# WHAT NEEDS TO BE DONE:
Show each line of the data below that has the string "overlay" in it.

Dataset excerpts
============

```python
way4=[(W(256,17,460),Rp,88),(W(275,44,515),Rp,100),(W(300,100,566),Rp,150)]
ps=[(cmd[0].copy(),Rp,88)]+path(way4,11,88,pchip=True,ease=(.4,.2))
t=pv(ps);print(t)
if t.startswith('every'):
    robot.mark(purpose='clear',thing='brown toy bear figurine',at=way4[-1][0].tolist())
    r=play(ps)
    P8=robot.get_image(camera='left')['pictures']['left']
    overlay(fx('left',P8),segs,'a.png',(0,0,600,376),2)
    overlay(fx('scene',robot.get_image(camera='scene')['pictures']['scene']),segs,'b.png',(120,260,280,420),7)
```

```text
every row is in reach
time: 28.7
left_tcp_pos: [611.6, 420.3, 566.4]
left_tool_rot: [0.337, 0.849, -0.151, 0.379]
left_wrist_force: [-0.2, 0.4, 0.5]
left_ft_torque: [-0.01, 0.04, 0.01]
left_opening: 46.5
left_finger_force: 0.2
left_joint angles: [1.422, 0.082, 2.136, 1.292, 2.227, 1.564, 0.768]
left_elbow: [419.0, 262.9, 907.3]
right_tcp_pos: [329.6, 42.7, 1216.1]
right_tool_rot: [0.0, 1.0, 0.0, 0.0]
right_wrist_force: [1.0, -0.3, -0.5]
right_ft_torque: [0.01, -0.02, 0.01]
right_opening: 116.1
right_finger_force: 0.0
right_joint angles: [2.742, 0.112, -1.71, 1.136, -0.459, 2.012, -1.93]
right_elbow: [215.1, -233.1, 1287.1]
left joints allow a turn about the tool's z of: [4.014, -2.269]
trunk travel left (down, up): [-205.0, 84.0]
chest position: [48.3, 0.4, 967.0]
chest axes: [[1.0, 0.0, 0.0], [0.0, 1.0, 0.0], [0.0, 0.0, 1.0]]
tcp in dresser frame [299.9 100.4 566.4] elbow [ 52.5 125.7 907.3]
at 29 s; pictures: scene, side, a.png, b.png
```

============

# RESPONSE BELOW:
    overlay(fx('left',P8),segs,'a.png',(0,0,600,376),2)
    overlay(fx('scene',robot.get_image(camera='scene')['pictures']['scene']),segs,'b.png',(120,260,280,420),7)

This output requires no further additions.